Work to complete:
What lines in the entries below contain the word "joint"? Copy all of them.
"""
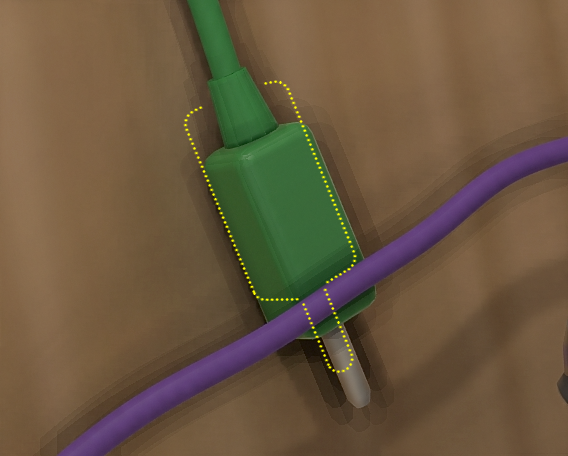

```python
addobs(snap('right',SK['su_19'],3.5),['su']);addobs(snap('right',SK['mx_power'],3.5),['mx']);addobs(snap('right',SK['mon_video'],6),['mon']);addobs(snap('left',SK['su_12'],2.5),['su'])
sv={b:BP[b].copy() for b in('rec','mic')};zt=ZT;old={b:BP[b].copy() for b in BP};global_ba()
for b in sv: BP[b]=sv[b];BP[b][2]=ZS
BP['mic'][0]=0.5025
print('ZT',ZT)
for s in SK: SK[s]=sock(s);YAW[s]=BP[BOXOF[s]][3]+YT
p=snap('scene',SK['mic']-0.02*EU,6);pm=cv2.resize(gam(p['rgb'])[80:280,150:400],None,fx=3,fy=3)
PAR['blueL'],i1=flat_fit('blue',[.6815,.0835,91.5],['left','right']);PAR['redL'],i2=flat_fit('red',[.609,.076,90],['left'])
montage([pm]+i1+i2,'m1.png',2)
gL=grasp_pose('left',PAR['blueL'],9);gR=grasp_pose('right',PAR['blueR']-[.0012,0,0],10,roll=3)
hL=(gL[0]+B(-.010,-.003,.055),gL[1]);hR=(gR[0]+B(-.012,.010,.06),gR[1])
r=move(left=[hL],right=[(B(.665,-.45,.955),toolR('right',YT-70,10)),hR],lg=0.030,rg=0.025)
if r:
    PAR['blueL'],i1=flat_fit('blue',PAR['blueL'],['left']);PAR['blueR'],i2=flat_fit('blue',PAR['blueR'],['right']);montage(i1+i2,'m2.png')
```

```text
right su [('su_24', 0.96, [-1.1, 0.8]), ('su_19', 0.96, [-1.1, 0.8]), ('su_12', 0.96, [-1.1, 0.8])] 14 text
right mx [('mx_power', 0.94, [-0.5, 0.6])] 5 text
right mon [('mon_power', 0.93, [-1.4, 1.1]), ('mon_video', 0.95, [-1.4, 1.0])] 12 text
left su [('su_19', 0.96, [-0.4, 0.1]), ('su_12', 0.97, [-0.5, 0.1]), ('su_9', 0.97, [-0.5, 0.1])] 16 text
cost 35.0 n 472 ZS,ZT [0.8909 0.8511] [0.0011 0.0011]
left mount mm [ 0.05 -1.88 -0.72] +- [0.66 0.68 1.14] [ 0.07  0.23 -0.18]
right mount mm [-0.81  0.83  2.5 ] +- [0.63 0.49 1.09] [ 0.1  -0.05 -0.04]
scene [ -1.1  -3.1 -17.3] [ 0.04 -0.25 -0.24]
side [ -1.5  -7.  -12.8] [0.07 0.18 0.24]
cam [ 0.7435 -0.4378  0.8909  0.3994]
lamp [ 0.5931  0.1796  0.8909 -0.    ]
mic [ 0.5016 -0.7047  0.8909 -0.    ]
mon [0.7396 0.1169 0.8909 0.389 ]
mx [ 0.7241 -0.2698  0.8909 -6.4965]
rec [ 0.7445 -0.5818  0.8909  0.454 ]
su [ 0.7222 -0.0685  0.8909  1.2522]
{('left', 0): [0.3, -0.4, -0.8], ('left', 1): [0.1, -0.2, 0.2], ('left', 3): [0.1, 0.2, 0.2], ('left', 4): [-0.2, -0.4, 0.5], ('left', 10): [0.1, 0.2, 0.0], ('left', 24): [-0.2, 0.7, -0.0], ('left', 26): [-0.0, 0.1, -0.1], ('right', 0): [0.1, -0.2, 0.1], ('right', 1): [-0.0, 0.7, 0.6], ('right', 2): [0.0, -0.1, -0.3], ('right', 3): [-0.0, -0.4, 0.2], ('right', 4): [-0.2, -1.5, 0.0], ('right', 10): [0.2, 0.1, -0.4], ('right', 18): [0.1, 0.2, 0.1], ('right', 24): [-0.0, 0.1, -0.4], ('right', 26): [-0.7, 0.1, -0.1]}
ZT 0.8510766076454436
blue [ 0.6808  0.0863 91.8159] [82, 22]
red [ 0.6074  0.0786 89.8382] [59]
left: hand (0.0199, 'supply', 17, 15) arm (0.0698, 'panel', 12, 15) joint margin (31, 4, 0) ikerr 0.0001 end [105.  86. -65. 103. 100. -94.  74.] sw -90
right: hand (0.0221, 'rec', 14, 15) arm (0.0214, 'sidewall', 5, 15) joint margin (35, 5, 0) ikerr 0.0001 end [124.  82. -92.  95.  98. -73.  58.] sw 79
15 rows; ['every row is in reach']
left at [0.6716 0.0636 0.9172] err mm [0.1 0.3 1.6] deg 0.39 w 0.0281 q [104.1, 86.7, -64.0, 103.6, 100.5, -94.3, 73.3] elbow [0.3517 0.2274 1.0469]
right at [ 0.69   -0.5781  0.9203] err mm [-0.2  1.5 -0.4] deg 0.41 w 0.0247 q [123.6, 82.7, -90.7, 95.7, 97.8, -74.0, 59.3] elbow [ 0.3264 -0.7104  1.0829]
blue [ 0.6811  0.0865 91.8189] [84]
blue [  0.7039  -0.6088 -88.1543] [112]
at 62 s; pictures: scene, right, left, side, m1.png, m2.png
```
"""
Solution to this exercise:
left: hand (0.0199, 'supply', 17, 15) arm (0.0698, 'panel', 12, 15) joint margin (31, 4, 0) ikerr 0.0001 end [105.  86. -65. 103. 100. -94.  74.] sw -90
right: hand (0.0221, 'rec', 14, 15) arm (0.0214, 'sidewall', 5, 15) joint margin (35, 5, 0) ikerr 0.0001 end [124.  82. -92.  95.  98. -73.  58.] sw 79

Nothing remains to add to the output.